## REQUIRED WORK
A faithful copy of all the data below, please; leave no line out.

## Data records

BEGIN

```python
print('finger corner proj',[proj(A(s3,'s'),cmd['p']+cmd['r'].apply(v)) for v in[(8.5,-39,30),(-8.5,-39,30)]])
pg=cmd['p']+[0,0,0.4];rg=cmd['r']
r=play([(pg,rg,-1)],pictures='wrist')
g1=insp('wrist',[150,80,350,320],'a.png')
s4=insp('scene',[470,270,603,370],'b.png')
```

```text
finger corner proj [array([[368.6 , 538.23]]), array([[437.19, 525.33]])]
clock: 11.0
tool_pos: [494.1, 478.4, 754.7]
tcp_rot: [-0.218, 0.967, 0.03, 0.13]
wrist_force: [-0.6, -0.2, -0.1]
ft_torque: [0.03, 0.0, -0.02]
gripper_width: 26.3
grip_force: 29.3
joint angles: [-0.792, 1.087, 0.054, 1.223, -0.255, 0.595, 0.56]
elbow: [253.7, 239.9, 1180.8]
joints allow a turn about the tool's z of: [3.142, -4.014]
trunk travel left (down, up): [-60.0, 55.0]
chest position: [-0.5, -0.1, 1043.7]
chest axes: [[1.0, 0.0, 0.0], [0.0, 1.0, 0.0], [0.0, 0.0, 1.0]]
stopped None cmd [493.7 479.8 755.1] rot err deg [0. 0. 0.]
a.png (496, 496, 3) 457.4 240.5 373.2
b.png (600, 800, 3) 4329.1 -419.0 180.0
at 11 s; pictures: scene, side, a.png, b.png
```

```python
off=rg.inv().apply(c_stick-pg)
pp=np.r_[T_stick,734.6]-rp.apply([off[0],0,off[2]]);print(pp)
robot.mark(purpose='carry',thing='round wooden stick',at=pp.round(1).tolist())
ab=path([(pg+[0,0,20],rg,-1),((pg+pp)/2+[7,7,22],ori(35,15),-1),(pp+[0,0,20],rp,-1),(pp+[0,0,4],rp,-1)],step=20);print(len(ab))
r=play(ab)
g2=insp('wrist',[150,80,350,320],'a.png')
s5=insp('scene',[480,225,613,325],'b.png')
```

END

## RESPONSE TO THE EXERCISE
```python
print('finger corner proj',[proj(A(s3,'s'),cmd['p']+cmd['r'].apply(v)) for v in[(8.5,-39,30),(-8.5,-39,30)]])
pg=cmd['p']+[0,0,0.4];rg=cmd['r']
r=play([(pg,rg,-1)],pictures='wrist')
g1=insp('wrist',[150,80,350,320],'a.png')
s4=insp('scene',[470,270,603,370],'b.png')
```

```text
finger corner proj [array([[368.6 , 538.23]]), array([[437.19, 525.33]])]
clock: 11.0
tool_pos: [494.1, 478.4, 754.7]
tcp_rot: [-0.218, 0.967, 0.03, 0.13]
wrist_force: [-0.6, -0.2, -0.1]
ft_torque: [0.03, 0.0, -0.02]
gripper_width: 26.3
grip_force: 29.3
joint angles: [-0.792, 1.087, 0.054, 1.223, -0.255, 0.595, 0.56]
elbow: [253.7, 239.9, 1180.8]
joints allow a turn about the tool's z of: [3.142, -4.014]
trunk travel left (down, up): [-60.0, 55.0]
chest position: [-0.5, -0.1, 1043.7]
chest axes: [[1.0, 0.0, 0.0], [0.0, 1.0, 0.0], [0.0, 0.0, 1.0]]
stopped None cmd [493.7 479.8 755.1] rot err deg [0. 0. 0.]
a.png (496, 496, 3) 457.4 240.5 373.2
b.png (600, 800, 3) 4329.1 -419.0 180.0
at 11 s; pictures: scene, side, a.png, b.png
```

```python
off=rg.inv().apply(c_stick-pg)
pp=np.r_[T_stick,734.6]-rp.apply([off[0],0,off[2]]);print(pp)
robot.mark(purpose='carry',thing='round wooden stick',at=pp.round(1).tolist())
ab=path([(pg+[0,0,20],rg,-1),((pg+pp)/2+[7,7,22],ori(35,15),-1),(pp+[0,0,20],rp,-1),(pp+[0,0,4],rp,-1)],step=20);print(len(ab))
r=play(ab)
g2=insp('wrist',[150,80,350,320],'a.png')
s5=insp('scene',[480,225,613,325],'b.png')
```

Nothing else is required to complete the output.